Mr. Obama--a lawyer--has no respect for law. He held Bradley Manning in solitary confinement for 365 days, torturing him. His justification for this was simple: though Manning had not been charged with a crime, let alone convicted of a crime, Mr. Obama justified his treatment by declaring, "he broke the law."
There is no law, it seems--just as there is no money.
And with the U.S. as a part of it, NATO is a farce. And Robert Gates is a fool.
The U.S. should close down its absurd and disgracefully un-American Defense Department, and start spending what little money it has on its poor and its homeless--and on education and health care and paying its debts. Then someday our great, great grandchildren may have a country they can be proud of. And with the U.S. no longer trying to lead the world, their world should be a much safer world--and better, too, and cleaner and healthier and happier.

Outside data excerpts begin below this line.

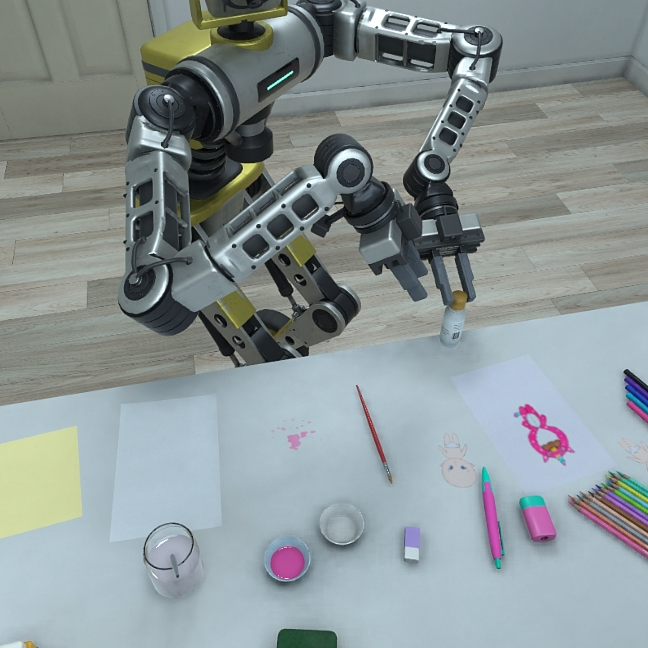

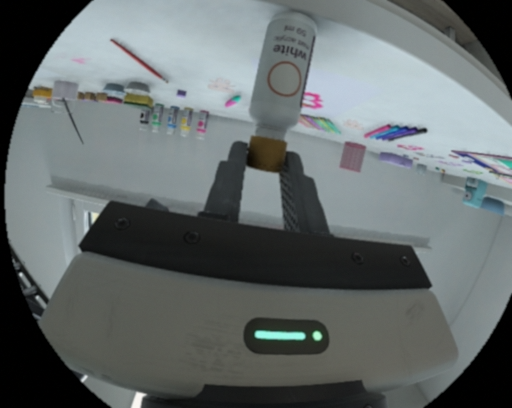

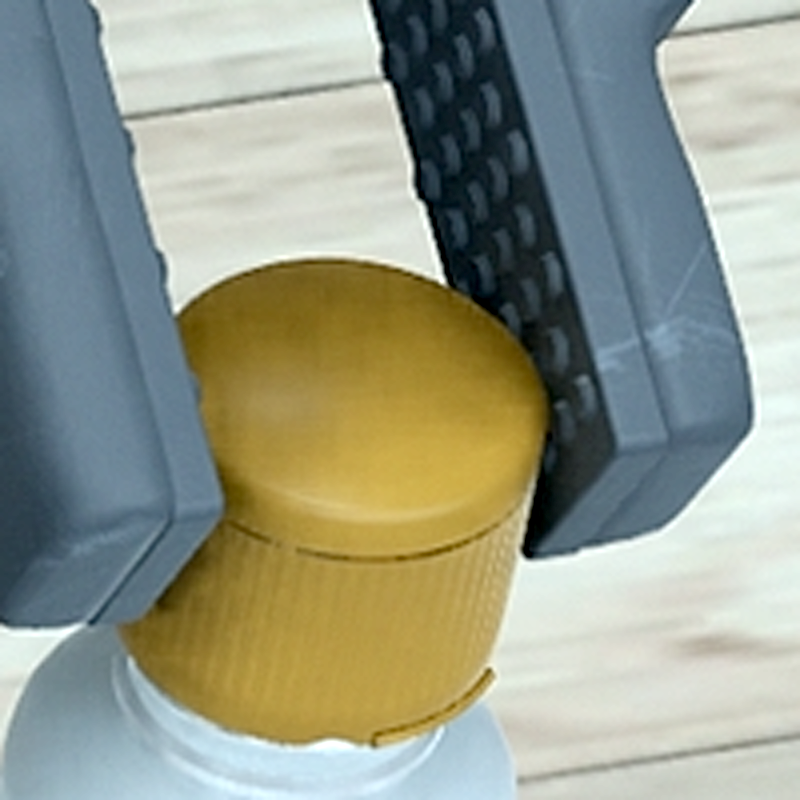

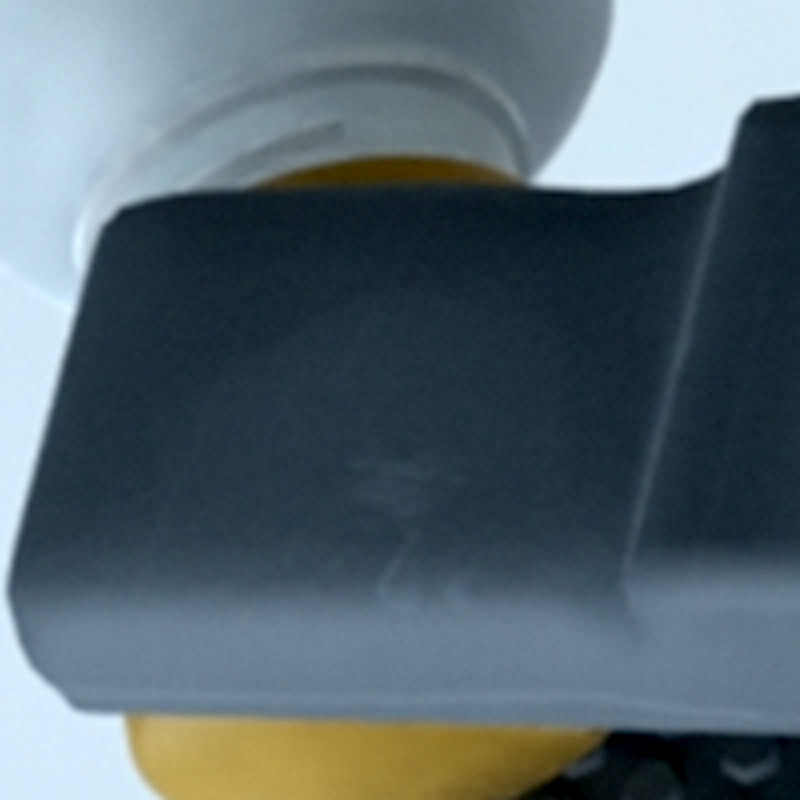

I suppose Mr. Gates's comments were welcomed by his NATO colleagues with roars of laughter. Or maybe they weren't listening. Maybe they weren't even there.
Does anybody remember the night the Smothers Brothers had Pete Seeger singing "Waist Deep in the Big Muddy, and the Old Fool Said to Push On"? That was back in 1967. CBS in New York tried to cut the song--and did, but the response to their censorship was so strong that they relented, and aired the show. Seeger sang his song for Lyndon Johnson and his war in Vietnam: "Waist Deep in the Big Muddy, and the Old Fool Said to Push On."
The CBS station in Detroit, Michigan refused to air the song--and then, to prove that they were correct in censoring it, played the whole song the next night--with the words running across the bottom of the screen so the audience could read as well as hear them--as a feature on the six o'clock news. Of course, the six o'clock news had a much larger audience that the Smothers Brothers did: even conservatives watch the news.
The U.S. is 'way more than "waist deep" now.